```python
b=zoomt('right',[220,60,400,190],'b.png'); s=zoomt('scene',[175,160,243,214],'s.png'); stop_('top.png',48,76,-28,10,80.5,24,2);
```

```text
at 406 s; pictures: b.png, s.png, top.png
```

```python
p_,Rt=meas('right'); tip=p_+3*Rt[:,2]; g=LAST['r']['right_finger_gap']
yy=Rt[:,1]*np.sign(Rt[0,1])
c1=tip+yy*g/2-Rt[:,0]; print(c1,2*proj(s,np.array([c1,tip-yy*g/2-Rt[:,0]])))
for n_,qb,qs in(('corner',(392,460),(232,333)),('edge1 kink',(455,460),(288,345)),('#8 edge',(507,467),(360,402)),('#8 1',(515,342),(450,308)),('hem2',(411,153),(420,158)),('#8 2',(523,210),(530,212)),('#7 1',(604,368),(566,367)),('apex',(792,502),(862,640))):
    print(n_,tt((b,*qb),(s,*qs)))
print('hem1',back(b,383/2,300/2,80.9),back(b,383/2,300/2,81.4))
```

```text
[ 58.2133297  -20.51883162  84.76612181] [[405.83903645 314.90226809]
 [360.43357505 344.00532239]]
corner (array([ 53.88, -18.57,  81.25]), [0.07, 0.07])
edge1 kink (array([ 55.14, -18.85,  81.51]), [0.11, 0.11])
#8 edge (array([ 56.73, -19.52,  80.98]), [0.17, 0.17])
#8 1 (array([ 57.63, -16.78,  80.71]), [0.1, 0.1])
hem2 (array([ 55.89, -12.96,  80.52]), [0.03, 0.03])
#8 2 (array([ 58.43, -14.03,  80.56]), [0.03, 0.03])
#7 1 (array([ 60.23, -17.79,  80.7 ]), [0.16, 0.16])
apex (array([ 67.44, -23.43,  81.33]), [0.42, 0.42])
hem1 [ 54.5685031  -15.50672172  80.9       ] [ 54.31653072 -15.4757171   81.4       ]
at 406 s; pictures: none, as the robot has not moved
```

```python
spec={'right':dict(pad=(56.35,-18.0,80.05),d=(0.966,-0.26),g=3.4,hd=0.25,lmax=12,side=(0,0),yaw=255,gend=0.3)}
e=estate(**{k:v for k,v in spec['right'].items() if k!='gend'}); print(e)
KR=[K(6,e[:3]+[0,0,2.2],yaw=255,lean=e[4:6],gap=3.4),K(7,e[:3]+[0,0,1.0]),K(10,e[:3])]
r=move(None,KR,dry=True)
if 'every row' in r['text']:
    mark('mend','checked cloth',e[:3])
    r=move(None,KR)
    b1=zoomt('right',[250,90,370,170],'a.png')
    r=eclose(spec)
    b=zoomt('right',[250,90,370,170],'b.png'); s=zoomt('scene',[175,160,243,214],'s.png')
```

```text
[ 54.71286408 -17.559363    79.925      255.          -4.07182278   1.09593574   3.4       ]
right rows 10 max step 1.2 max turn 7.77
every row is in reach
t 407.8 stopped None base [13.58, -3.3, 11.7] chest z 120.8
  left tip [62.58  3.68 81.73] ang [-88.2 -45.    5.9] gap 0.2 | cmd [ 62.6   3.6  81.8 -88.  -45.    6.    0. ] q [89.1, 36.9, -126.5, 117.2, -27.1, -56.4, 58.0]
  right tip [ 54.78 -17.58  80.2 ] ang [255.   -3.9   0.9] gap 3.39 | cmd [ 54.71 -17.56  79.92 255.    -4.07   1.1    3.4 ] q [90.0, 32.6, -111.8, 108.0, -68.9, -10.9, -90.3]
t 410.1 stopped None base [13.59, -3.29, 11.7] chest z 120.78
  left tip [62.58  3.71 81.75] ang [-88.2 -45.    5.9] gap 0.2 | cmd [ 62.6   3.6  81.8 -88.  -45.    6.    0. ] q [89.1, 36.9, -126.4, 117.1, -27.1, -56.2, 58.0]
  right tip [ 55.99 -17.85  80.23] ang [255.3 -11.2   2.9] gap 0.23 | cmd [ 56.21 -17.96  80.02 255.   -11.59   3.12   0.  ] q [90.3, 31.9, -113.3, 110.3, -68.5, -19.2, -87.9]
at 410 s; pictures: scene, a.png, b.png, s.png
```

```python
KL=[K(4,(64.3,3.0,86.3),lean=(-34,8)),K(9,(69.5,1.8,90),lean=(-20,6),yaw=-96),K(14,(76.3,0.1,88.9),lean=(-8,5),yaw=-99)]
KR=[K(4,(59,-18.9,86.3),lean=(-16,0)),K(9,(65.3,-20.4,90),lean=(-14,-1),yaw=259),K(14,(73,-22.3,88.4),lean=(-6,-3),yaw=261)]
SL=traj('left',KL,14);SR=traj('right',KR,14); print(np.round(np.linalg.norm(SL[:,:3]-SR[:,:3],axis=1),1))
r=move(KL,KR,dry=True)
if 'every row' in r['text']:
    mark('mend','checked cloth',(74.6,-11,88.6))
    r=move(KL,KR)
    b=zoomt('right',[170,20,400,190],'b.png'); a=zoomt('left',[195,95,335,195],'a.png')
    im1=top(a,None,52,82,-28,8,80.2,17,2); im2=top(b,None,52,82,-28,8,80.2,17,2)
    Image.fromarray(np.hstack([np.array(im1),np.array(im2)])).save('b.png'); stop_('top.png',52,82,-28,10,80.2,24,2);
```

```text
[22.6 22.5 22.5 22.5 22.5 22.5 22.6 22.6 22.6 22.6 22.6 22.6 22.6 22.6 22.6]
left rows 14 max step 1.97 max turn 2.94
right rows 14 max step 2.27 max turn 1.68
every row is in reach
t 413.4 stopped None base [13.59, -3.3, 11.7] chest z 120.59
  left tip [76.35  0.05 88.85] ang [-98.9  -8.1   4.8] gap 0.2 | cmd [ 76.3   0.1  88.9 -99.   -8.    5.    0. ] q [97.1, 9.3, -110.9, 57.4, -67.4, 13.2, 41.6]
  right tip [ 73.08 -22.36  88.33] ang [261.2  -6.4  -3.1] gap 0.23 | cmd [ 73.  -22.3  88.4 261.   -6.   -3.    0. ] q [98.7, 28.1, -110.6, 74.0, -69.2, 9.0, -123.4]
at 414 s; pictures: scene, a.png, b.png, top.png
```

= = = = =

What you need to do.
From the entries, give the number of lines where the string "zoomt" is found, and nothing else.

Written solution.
4